Friday, March 27, 2009

And so I begin....

Welcome to my life. This may not always be an interesting read, but I promise to always be honest.
This is not going to be easy for me - I am a very private person and I tend to keep both my opinions and my emotions to myself. But after the loss of my grandfather last week, I did some self-evaluation and decided that I needed to change a few things. For instance, I need to open up and let some of my feelings and thoughts out. I never cry or allow anyone to see me hurt; I just push those feelings down and lock them away for fear that I will be seen as weak. The more I lock the pain away, the harder it is to keep it contained and eventually, it turns to anger. Anger is stronger than pain so it breaks free, and I lash out at everyone around me.
This pattern has repeated itself my entire life, but I think it is time that it stopped.

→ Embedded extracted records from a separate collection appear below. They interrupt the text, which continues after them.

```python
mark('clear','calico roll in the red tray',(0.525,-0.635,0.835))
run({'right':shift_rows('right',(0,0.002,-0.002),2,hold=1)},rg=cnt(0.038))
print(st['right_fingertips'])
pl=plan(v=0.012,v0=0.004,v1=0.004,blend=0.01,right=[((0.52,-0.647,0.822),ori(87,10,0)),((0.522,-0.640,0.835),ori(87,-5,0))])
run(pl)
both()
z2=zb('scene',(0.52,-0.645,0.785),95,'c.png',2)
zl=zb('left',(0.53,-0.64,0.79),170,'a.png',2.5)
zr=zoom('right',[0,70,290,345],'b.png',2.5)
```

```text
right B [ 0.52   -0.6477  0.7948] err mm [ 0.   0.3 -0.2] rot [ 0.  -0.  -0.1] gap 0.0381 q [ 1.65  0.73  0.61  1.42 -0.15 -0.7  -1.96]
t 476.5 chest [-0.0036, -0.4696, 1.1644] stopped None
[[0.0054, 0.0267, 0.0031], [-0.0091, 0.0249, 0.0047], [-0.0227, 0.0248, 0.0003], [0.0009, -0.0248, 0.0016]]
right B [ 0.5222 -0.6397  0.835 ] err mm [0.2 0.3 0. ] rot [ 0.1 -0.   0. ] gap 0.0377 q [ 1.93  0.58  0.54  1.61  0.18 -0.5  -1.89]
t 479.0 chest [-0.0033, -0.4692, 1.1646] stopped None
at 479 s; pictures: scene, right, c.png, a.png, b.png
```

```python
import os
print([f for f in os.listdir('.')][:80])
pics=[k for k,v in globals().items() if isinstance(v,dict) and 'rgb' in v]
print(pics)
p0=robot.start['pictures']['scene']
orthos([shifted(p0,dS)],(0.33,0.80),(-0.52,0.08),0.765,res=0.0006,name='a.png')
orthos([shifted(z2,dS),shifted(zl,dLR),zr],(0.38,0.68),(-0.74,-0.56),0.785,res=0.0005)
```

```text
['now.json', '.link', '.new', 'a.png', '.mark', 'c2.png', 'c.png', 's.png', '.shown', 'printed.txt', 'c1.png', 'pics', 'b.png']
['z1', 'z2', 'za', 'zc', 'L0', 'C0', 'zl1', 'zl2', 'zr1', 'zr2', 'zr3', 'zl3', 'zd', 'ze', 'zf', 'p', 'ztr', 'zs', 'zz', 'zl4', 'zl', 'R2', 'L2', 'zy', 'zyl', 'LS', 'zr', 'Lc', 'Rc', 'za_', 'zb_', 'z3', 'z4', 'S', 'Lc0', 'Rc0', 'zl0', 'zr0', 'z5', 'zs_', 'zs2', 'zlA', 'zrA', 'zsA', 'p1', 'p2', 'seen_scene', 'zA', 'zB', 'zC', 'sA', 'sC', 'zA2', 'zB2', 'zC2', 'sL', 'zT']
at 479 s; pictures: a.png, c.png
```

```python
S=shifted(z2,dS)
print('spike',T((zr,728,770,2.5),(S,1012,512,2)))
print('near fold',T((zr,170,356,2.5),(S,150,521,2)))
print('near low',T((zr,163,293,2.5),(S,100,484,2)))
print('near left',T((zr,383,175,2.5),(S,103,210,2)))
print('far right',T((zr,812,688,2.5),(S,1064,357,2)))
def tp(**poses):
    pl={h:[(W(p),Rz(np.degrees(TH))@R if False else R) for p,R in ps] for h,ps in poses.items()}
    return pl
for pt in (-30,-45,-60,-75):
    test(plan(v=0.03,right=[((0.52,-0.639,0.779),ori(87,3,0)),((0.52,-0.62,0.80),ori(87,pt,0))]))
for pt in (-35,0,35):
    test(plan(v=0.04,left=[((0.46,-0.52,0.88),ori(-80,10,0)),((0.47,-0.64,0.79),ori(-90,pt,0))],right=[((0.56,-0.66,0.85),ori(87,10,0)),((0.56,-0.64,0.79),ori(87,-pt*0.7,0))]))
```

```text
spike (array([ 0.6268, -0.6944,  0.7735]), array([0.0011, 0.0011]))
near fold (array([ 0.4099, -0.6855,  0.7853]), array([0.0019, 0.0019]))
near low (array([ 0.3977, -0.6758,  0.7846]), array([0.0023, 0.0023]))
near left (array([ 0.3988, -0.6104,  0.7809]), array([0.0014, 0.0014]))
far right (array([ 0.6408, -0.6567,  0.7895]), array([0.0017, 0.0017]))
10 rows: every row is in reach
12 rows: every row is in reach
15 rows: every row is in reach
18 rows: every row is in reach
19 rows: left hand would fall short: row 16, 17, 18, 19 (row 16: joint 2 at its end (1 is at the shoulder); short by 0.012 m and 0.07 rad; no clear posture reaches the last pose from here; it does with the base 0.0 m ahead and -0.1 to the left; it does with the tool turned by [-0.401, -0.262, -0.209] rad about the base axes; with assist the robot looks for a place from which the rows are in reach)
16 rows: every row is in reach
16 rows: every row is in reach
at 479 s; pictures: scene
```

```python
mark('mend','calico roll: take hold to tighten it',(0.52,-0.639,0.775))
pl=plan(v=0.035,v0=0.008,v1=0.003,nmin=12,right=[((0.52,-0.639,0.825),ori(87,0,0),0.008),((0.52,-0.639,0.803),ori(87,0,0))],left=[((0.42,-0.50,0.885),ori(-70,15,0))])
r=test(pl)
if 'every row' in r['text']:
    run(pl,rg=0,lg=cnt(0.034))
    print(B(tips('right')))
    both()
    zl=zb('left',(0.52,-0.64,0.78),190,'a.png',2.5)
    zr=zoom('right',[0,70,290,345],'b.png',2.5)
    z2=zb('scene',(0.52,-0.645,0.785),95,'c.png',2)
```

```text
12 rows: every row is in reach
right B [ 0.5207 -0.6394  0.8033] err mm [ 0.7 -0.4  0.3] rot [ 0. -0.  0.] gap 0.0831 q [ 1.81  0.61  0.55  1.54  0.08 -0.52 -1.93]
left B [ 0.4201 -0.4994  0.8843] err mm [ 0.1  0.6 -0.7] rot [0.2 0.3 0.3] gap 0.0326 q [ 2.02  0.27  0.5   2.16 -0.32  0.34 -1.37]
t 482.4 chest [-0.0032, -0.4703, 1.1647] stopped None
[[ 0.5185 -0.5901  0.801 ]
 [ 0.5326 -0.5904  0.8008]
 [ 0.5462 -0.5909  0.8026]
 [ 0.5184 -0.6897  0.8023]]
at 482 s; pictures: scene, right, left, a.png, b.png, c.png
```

And this is the first step.

My Grandfather - Papa.
Papa lived to be 94 years old. He and my grandmother (Nana) were married for 65 years. He was one of 7 children, 4 of which are still alive. Most of his siblings had several children, but my father was an only child, and he only had my sister and me. Papa may not have had a very large family, but he had a very large heart. He always gave to others, even when he didn't have much to give. He served in World War II and retired from GM after more than 20 years, though he did not stop working. Throughout my childhood, he worked at a golf course keeping the greens. He worked there until just a handful of years ago and still could not be slowed down; he was still climbing ladders to clean out the gutters on the house last year.
He was thoughtful and brilliant and funny. And I miss him terribly. I can't imagine life without him.
As the saying goes, life goes on. And I will go on, though a piece of my heart was buried with Papa. He will remain in my thoughts at all times and I will constantly strive to be as good as he was, through and through.